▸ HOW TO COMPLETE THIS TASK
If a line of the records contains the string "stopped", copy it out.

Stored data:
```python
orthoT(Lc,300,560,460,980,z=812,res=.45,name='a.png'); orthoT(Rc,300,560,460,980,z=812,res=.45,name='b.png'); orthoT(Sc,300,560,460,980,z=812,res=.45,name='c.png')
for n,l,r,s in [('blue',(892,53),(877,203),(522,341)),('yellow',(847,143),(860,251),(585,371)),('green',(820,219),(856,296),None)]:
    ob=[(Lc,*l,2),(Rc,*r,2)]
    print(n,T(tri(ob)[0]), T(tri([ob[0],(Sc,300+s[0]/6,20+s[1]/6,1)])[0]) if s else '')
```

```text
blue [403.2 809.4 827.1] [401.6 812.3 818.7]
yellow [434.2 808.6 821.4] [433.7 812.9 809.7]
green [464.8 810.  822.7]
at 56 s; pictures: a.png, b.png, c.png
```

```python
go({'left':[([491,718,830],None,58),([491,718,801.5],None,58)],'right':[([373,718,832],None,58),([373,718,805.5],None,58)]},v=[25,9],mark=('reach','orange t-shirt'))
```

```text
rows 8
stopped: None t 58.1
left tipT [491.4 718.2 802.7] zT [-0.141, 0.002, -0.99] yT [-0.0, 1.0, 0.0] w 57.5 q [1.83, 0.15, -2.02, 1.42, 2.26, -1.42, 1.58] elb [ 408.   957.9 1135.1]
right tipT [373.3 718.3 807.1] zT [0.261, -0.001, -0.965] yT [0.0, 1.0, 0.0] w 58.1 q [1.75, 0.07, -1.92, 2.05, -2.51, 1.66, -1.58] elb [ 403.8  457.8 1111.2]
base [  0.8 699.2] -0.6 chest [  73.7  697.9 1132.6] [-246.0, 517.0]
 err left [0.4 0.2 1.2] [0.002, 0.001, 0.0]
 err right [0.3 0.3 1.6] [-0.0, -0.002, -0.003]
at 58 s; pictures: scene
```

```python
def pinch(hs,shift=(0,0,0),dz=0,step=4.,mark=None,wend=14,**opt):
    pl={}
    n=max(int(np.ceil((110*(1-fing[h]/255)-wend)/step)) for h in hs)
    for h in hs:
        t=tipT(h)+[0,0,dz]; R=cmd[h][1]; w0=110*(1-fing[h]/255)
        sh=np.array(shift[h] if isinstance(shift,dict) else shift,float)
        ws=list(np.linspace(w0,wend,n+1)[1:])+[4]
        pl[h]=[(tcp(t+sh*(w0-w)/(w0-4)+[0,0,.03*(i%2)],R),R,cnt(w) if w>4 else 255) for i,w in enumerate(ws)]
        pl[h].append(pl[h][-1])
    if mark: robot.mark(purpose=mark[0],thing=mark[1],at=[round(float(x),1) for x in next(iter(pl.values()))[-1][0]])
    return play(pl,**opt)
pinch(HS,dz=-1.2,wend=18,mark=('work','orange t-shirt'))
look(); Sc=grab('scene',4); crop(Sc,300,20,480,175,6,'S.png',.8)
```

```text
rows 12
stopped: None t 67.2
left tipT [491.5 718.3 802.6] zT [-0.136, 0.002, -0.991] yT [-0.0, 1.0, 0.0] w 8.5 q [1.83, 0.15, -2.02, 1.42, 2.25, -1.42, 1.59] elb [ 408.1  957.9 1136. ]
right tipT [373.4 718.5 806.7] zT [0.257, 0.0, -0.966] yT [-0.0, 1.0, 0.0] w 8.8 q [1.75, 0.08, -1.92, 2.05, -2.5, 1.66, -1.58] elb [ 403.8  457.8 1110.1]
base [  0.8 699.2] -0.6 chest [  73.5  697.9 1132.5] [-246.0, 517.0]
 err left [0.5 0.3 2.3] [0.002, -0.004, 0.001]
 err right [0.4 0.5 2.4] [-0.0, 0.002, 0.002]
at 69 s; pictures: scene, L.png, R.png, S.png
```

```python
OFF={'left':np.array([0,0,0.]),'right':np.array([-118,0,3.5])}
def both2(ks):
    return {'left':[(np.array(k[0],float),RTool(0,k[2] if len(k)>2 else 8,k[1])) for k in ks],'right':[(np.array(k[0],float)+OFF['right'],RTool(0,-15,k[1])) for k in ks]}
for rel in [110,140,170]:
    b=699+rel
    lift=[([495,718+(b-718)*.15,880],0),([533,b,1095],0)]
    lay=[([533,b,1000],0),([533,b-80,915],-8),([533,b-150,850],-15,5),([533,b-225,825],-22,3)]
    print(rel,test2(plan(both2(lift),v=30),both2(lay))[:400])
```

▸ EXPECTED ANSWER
stopped: None t 58.1
stopped: None t 67.2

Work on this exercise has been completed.